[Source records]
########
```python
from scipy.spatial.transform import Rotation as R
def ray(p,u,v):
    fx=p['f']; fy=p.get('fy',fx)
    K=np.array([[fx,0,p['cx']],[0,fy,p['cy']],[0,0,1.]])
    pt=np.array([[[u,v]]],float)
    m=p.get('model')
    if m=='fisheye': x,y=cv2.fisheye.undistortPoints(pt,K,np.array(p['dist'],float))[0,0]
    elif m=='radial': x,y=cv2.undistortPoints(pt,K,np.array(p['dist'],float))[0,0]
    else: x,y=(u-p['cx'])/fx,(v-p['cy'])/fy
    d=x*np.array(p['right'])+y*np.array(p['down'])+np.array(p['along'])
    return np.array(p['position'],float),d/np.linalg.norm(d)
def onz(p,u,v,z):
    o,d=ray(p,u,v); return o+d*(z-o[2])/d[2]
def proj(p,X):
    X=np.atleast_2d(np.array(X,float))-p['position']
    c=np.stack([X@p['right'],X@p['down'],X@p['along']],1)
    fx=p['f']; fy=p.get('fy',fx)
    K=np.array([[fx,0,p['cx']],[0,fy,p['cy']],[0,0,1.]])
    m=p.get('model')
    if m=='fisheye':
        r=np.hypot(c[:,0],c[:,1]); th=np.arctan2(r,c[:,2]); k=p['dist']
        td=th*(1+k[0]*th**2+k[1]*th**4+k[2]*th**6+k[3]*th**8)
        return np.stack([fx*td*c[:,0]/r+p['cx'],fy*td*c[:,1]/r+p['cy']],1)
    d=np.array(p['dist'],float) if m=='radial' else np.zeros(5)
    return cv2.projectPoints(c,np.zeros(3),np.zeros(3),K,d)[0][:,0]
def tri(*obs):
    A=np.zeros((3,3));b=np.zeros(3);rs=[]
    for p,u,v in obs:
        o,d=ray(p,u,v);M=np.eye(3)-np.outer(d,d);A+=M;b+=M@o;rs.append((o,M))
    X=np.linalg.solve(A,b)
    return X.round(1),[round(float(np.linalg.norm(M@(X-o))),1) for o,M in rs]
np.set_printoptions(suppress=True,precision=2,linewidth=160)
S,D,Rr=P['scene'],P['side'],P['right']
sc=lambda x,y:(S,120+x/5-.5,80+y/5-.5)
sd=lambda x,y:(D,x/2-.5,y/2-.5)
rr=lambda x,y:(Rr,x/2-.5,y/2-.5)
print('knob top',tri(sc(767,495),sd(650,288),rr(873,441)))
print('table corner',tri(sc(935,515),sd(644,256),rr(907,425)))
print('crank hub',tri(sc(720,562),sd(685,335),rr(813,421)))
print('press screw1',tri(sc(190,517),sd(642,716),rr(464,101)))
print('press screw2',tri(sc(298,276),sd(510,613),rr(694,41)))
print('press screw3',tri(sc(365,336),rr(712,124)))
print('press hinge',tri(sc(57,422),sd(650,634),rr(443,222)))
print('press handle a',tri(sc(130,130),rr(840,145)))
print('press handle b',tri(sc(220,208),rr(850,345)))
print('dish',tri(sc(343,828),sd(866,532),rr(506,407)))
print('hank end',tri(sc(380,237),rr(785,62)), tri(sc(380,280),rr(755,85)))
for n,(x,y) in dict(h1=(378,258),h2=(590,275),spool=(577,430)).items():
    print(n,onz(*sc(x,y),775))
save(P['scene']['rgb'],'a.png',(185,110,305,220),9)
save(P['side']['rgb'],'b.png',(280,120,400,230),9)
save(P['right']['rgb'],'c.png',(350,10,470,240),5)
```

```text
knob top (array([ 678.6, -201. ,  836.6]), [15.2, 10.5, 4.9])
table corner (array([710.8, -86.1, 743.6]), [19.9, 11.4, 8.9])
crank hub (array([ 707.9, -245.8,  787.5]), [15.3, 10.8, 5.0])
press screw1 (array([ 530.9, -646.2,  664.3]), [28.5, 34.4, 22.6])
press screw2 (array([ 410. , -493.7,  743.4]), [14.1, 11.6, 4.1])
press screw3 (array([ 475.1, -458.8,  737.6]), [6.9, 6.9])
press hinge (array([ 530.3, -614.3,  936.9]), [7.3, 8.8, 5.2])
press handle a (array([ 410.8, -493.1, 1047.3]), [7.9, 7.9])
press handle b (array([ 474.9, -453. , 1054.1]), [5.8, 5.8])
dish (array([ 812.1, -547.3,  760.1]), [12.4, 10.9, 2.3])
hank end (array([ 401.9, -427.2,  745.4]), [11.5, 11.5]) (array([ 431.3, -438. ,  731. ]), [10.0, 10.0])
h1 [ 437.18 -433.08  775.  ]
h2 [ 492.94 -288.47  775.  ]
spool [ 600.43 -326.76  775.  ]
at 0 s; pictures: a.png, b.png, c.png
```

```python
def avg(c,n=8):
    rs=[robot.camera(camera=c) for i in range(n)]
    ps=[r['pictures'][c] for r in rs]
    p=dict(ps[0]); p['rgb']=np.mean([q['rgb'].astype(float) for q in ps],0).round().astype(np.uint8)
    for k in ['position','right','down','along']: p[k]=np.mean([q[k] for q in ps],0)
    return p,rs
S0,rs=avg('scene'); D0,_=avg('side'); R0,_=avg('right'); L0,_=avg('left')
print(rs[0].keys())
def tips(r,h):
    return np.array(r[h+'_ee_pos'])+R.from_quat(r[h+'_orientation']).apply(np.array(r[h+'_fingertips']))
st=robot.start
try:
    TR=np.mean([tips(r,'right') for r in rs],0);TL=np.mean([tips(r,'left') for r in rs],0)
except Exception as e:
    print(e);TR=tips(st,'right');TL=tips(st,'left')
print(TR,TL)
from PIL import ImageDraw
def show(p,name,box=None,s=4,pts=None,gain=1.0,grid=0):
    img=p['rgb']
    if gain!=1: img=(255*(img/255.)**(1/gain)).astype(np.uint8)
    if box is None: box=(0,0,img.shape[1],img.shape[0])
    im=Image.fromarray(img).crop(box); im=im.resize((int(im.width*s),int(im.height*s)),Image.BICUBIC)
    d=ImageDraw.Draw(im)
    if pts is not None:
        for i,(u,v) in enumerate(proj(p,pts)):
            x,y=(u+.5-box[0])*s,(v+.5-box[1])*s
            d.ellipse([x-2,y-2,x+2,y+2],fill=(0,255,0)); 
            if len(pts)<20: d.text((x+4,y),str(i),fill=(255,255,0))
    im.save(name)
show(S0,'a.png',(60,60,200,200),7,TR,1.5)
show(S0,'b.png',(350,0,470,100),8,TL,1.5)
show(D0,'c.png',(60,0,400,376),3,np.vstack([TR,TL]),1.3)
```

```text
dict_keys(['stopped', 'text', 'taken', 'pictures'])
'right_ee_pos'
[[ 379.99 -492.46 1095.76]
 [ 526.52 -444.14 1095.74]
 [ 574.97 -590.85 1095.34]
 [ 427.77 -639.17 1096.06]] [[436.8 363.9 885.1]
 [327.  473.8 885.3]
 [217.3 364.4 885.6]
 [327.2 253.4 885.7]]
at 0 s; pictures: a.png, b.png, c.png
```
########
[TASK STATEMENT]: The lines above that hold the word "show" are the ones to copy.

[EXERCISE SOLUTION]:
def show(p,name,box=None,s=4,pts=None,gain=1.0,grid=0):
show(S0,'a.png',(60,60,200,200),7,TR,1.5)
show(S0,'b.png',(350,0,470,100),8,TL,1.5)
show(D0,'c.png',(60,0,400,376),3,np.vstack([TR,TL]),1.3)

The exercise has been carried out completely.